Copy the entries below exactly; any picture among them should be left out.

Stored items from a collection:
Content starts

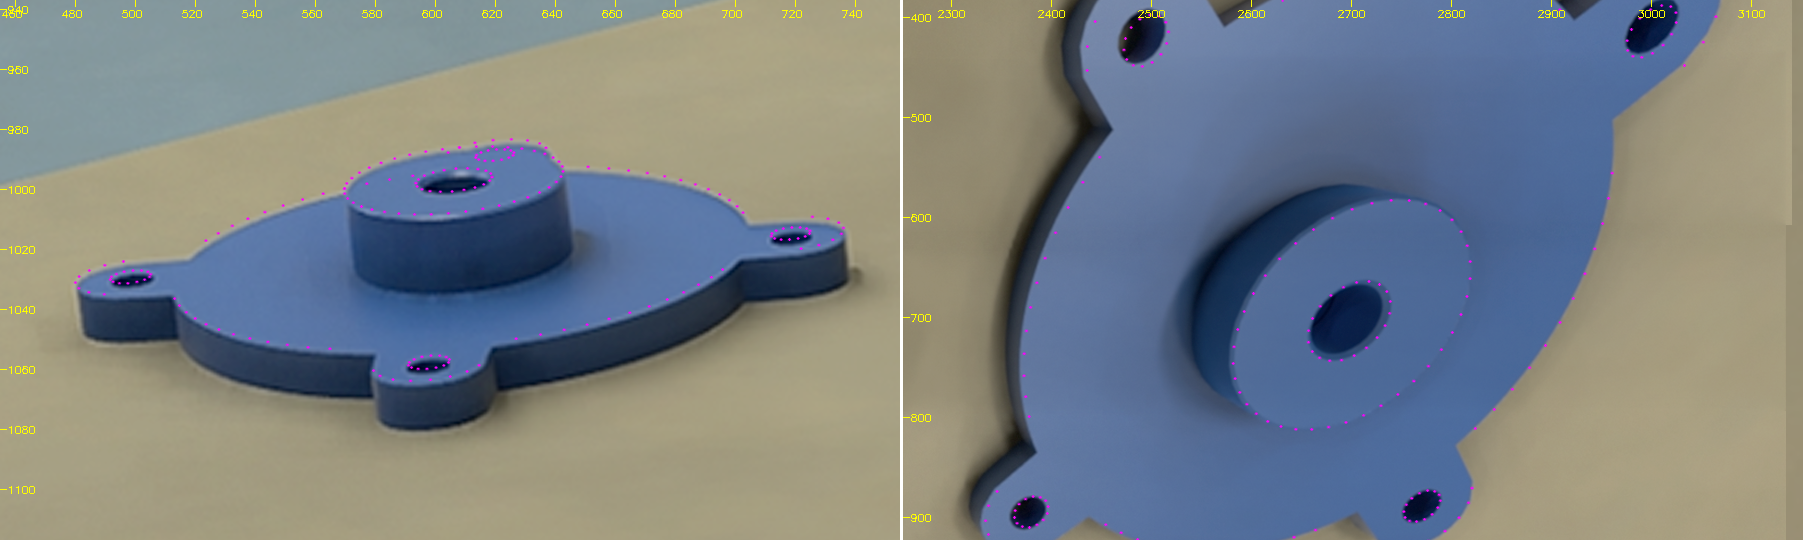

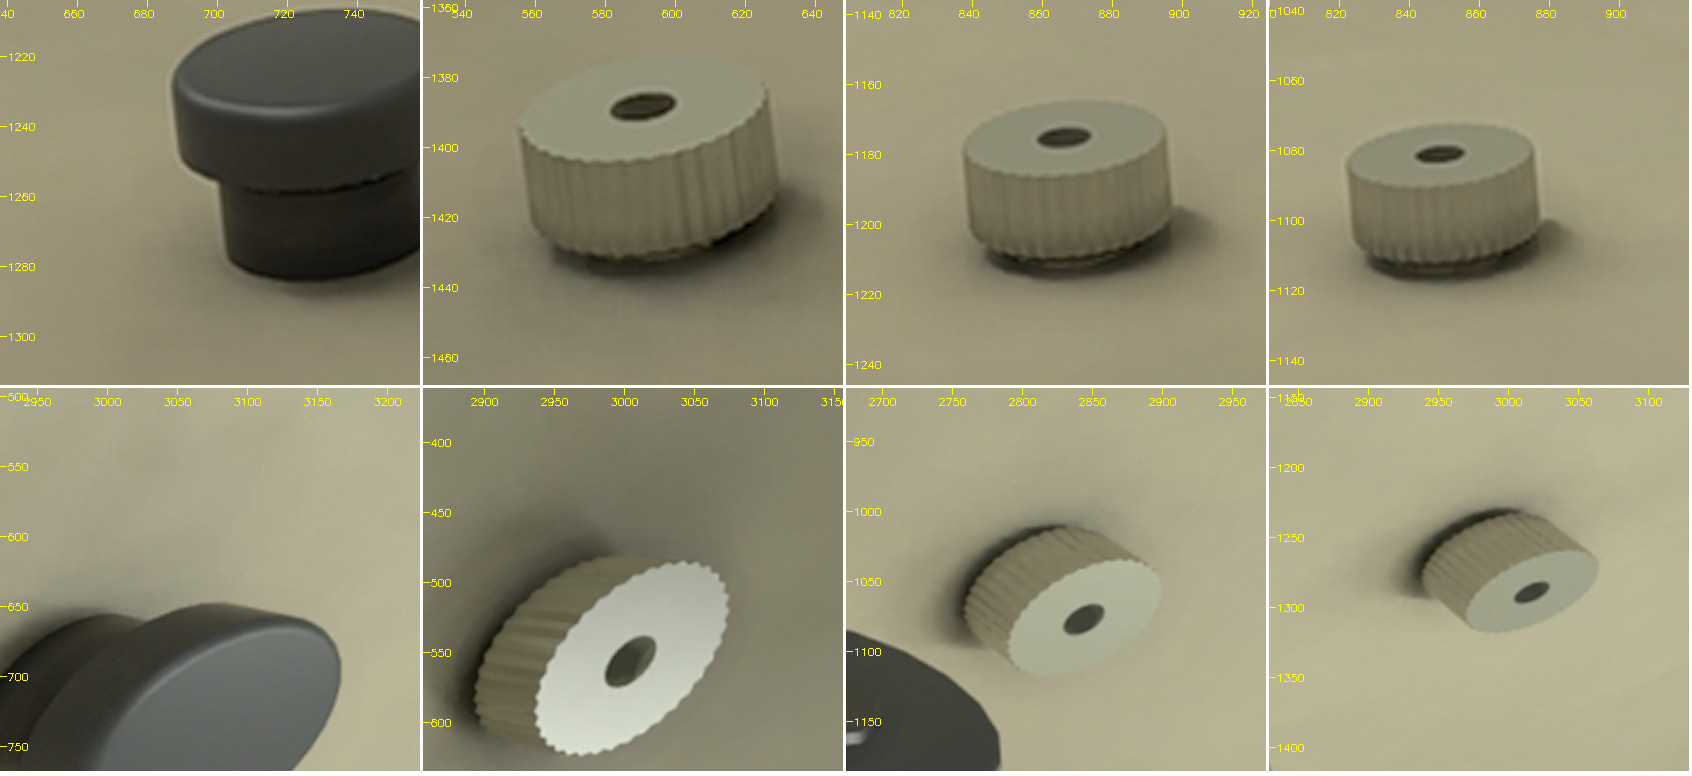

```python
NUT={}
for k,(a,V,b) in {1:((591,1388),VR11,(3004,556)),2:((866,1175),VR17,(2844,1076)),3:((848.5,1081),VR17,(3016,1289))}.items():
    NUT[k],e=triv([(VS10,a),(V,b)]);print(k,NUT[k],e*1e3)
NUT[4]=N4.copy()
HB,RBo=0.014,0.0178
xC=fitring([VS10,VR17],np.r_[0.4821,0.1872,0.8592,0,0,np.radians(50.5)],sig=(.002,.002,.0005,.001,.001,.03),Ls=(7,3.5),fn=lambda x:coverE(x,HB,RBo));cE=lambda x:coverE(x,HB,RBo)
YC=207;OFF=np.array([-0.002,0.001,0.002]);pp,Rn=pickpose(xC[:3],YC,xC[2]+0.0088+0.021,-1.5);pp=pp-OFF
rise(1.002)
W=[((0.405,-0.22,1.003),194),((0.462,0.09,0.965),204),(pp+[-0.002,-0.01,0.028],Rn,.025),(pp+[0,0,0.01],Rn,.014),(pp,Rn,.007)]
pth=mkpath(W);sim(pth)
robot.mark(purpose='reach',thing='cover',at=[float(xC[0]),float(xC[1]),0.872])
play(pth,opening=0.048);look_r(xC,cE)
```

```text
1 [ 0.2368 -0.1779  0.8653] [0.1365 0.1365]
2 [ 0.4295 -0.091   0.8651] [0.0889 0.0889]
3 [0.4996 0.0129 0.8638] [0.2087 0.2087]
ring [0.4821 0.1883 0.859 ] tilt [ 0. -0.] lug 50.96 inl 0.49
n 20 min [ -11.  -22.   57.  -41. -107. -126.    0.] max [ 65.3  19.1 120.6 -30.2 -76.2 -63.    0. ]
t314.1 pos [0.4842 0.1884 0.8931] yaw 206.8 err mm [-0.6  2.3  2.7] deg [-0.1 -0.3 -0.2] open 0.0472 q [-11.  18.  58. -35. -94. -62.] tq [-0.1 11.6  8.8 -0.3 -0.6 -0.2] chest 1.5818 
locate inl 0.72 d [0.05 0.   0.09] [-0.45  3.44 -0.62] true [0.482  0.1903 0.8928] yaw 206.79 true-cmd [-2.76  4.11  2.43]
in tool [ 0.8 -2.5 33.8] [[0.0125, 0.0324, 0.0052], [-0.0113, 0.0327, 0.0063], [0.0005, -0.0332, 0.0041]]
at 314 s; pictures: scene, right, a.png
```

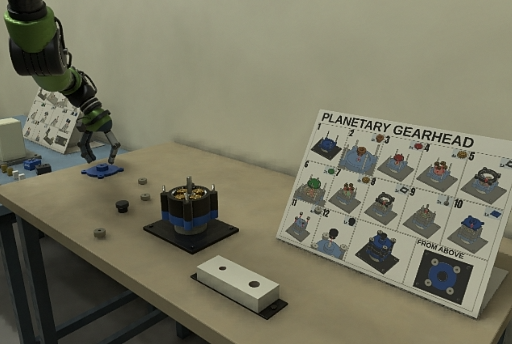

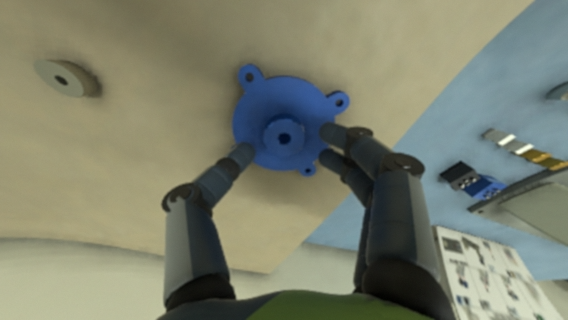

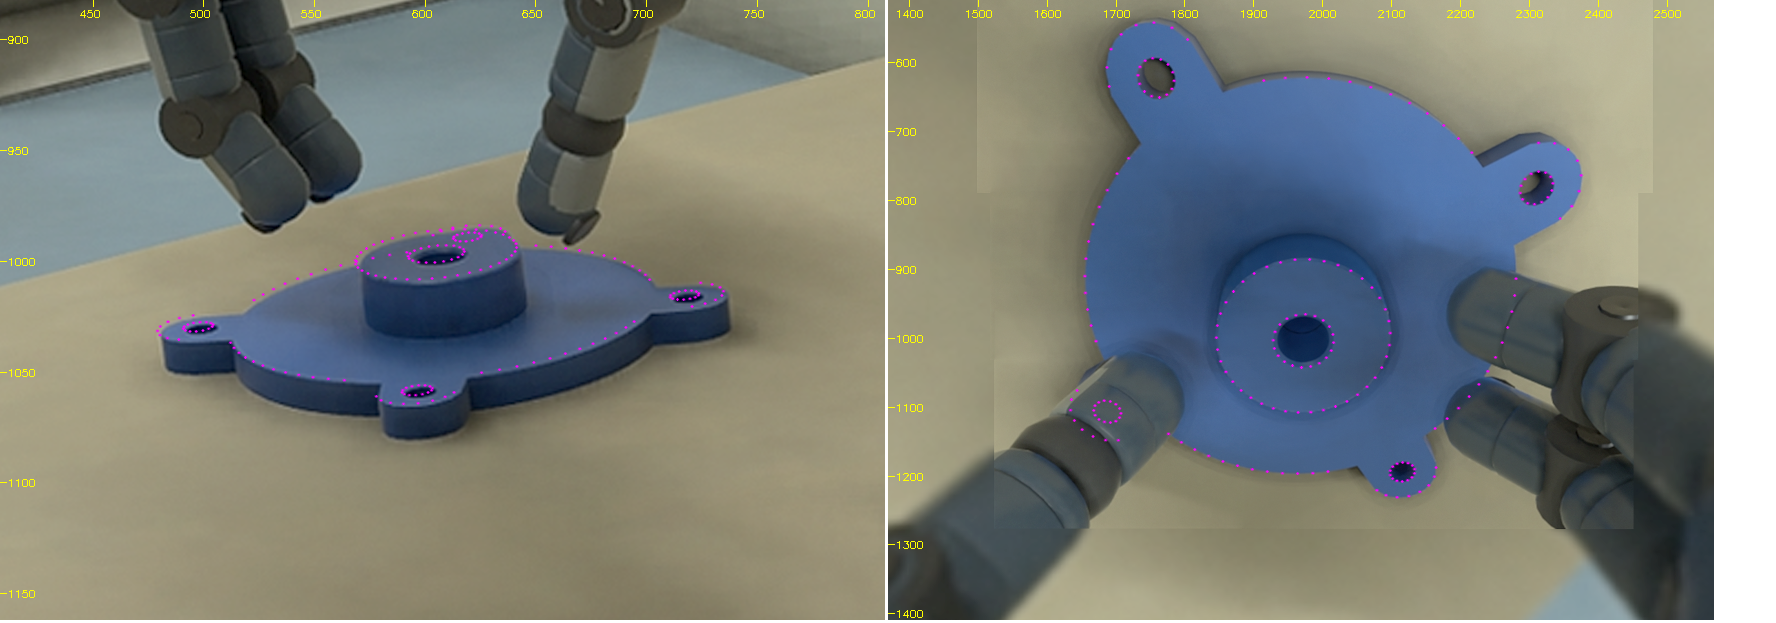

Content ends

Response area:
```python
NUT={}
for k,(a,V,b) in {1:((591,1388),VR11,(3004,556)),2:((866,1175),VR17,(2844,1076)),3:((848.5,1081),VR17,(3016,1289))}.items():
    NUT[k],e=triv([(VS10,a),(V,b)]);print(k,NUT[k],e*1e3)
NUT[4]=N4.copy()
HB,RBo=0.014,0.0178
xC=fitring([VS10,VR17],np.r_[0.4821,0.1872,0.8592,0,0,np.radians(50.5)],sig=(.002,.002,.0005,.001,.001,.03),Ls=(7,3.5),fn=lambda x:coverE(x,HB,RBo));cE=lambda x:coverE(x,HB,RBo)
YC=207;OFF=np.array([-0.002,0.001,0.002]);pp,Rn=pickpose(xC[:3],YC,xC[2]+0.0088+0.021,-1.5);pp=pp-OFF
rise(1.002)
W=[((0.405,-0.22,1.003),194),((0.462,0.09,0.965),204),(pp+[-0.002,-0.01,0.028],Rn,.025),(pp+[0,0,0.01],Rn,.014),(pp,Rn,.007)]
pth=mkpath(W);sim(pth)
robot.mark(purpose='reach',thing='cover',at=[float(xC[0]),float(xC[1]),0.872])
play(pth,opening=0.048);look_r(xC,cE)
```

```text
1 [ 0.2368 -0.1779  0.8653] [0.1365 0.1365]
2 [ 0.4295 -0.091   0.8651] [0.0889 0.0889]
3 [0.4996 0.0129 0.8638] [0.2087 0.2087]
ring [0.4821 0.1883 0.859 ] tilt [ 0. -0.] lug 50.96 inl 0.49
n 20 min [ -11.  -22.   57.  -41. -107. -126.    0.] max [ 65.3  19.1 120.6 -30.2 -76.2 -63.    0. ]
t314.1 pos [0.4842 0.1884 0.8931] yaw 206.8 err mm [-0.6  2.3  2.7] deg [-0.1 -0.3 -0.2] open 0.0472 q [-11.  18.  58. -35. -94. -62.] tq [-0.1 11.6  8.8 -0.3 -0.6 -0.2] chest 1.5818 
locate inl 0.72 d [0.05 0.   0.09] [-0.45  3.44 -0.62] true [0.482  0.1903 0.8928] yaw 206.79 true-cmd [-2.76  4.11  2.43]
in tool [ 0.8 -2.5 33.8] [[0.0125, 0.0324, 0.0052], [-0.0113, 0.0327, 0.0063], [0.0005, -0.0332, 0.0041]]
at 314 s; pictures: scene, right, a.png
```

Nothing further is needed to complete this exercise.